二つ目の「コミュニケーションが難しい」ことについてはどうでしょう。精神障害者とのコミュニケーションについては医療や福祉の専門家ですら悩むくらいですから、「積極的にコミュニケーションをとろうとしない」というのが現実的な答えです。多くの場合、周囲は精神障害の社員に対して始めは積極的に仲良くしようとします。しかし思ったほどうまくいかず、そのうち態度を変えてしまう人も少なくありません。

 実は、この「はじめ仲良く」がNGなのです。その理由は、仲良くしようと考えたあなたへの精神的な影響です。「はじめ仲良く」と考えた理由や動機が、「ハンディのある人に優しくしなければ」ということであれば、偏見と受け止められかねません。

 実際は、「はじめはそっけなく」、次第にコミュニケーションを増やしていくほうがより適切です。専門家でないあなたにできることは、精神障害の社員に対して『あなたのためを思って』『良かれと思って』と思わないことです。

 ちなみに、精神科医向けの専門書には「治療の効果と限界を知る必要がある」と書かれています。気分障害(うつ病・躁うつ病)の患者に周囲が対峙するときに医療や治療の限界を知らなければ、自分が精神的な影響を受けてしまい、危険だと説いています。

 また、福祉施設に関する研究をしている大学教授は、「忙しい時に障害者への言葉がきつくなり、後で自分を責めてしまう」「障害者に対して自分の感情をコントロールできなくならないか不安だ」という職員の悩みに触れ、「障害や個性に応じた言動行動が常に求められ、精神的に疲弊しやすい。自己嫌悪に陥る職員も多い。職員の心身の安定が重要」と訴えています。

突然、無頓着な態度に?
見た目ではわからないから共感できない

 精神障害の社員がいる職場では、実際にどんなコミュニケーションにまつわるトラブルが起きやすいのでしょうか。もっと具体的に見て行きましょう。

 たとえば、メンタル疾患社員の中には、普段は質問にはきはきと答え、丁寧な言葉遣いをする礼儀正しい人が、突然、周囲の人に対して無頓着な態度をとることがあります。周囲の人はこのギャップに戸惑い、共感ができない場合もあります。何かの拍子に「相手の気持ちをもっと考えて」と注意する場面もあるでしょう。障害のせいで「深い反省ができない人」に、ミスを深く反省するよう迫ることもあり得ます。そのような行為はいずれ、「障害を理解してくれない」「同僚の配慮がなく差別された」という彼らの不満につながることがあります。

 さらに、ネットの情報や出版されている情報には、「障害者を悪者扱いしている」と言われそうな内容は出づらく、抽象的な表現が見られる傾向があります。例えば、広汎性発達障害について厚労省「みんなのメンタルヘルス」は、「自分の話したいことしか口にせず、会話がつながりにくいことがしばしばあります。初めてのことや決まっていたことの変更は苦手で、なじむのにかなり時間がかかることがあります」と説明しています。この情報だけで、彼らに対する職場での対応をイメージするのはとても困難です。

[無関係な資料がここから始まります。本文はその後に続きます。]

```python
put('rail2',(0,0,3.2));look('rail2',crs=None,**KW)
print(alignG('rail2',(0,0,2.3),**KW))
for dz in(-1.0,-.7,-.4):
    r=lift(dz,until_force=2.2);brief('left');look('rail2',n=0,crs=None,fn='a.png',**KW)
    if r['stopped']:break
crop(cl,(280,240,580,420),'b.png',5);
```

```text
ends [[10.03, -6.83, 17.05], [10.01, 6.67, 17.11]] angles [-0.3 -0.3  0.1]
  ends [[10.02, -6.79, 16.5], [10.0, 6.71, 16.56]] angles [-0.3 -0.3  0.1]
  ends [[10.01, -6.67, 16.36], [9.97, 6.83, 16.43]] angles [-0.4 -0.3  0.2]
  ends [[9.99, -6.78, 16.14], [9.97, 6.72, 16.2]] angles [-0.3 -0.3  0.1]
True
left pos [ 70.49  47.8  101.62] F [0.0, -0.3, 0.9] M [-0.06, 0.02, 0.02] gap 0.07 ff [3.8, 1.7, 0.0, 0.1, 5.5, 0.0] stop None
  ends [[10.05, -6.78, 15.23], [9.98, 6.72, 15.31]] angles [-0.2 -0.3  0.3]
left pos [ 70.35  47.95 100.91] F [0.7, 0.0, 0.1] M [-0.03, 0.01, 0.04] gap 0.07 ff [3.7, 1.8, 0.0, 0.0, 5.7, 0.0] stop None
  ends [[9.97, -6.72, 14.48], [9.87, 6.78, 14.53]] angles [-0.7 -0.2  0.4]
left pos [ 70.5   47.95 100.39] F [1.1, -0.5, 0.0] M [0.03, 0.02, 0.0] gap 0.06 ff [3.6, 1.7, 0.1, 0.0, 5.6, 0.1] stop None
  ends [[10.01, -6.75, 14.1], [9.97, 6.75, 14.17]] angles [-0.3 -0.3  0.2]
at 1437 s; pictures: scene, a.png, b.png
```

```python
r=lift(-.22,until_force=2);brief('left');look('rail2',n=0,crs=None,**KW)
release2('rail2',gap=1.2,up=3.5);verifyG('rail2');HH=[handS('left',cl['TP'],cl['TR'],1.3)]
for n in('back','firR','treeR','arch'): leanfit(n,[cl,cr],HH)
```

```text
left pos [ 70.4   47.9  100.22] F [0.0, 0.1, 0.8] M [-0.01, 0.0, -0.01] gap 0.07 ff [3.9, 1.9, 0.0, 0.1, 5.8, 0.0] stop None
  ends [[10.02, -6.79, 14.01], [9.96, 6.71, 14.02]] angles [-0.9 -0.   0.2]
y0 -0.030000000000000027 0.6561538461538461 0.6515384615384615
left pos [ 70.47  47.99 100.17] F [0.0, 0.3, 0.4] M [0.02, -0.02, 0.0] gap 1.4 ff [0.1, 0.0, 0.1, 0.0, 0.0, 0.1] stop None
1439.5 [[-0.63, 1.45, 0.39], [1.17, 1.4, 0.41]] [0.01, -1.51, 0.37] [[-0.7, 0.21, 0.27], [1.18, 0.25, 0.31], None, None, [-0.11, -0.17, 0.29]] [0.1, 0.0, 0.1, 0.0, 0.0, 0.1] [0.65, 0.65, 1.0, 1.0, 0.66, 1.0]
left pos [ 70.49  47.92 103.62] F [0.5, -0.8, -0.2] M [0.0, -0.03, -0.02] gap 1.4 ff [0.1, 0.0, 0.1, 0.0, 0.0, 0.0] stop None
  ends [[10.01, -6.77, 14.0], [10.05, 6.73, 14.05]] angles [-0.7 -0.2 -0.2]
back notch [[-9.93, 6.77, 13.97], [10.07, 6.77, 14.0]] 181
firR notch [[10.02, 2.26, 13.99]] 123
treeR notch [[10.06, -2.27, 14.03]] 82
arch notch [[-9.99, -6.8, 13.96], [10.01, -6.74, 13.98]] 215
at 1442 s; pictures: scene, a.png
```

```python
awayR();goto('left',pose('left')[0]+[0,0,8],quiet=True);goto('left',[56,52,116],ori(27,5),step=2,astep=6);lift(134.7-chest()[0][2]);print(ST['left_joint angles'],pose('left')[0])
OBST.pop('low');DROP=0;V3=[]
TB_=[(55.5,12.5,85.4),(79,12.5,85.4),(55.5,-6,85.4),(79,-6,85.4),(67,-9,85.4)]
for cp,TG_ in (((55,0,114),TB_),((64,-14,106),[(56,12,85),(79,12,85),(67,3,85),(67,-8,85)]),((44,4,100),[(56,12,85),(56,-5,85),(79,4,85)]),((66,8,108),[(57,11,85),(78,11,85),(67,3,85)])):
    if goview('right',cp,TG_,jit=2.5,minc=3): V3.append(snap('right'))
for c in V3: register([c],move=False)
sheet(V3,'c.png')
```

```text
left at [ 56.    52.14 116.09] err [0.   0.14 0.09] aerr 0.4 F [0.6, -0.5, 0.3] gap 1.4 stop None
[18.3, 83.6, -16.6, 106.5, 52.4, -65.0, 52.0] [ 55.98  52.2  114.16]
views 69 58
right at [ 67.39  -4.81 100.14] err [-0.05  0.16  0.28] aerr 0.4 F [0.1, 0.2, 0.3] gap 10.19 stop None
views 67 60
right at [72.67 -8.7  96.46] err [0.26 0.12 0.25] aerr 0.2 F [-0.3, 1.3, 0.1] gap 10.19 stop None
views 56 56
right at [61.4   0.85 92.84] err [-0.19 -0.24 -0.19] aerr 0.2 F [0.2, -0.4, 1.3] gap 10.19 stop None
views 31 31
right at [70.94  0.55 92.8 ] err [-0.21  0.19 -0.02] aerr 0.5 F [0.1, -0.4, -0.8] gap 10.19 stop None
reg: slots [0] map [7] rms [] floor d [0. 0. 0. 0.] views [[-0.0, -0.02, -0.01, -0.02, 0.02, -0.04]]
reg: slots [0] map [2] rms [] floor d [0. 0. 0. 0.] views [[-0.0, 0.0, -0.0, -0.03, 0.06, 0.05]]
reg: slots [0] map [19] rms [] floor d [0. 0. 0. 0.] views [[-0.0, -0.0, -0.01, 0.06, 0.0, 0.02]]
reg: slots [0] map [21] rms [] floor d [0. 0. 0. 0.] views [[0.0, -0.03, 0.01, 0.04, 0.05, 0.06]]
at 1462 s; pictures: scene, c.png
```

 一般的に、広汎性発達障害は「対人関係・コミュニケーションの障害」と説明され、「臨機応変な対応が苦手」とされています。「臨機応変が苦手」なのは業務だけでなく、人間関係にも及びます。つまり、当事者にとっては「今まで親切だった人が、急に冷たくなる」ことにも対応できないということです。対応できずに体調が悪くなったりプレッシャーで出社できなくなったりする人もいます。それを見た目から判断できませんから、障害があることを忘れても問題にならない所作を身につける必要があるのです。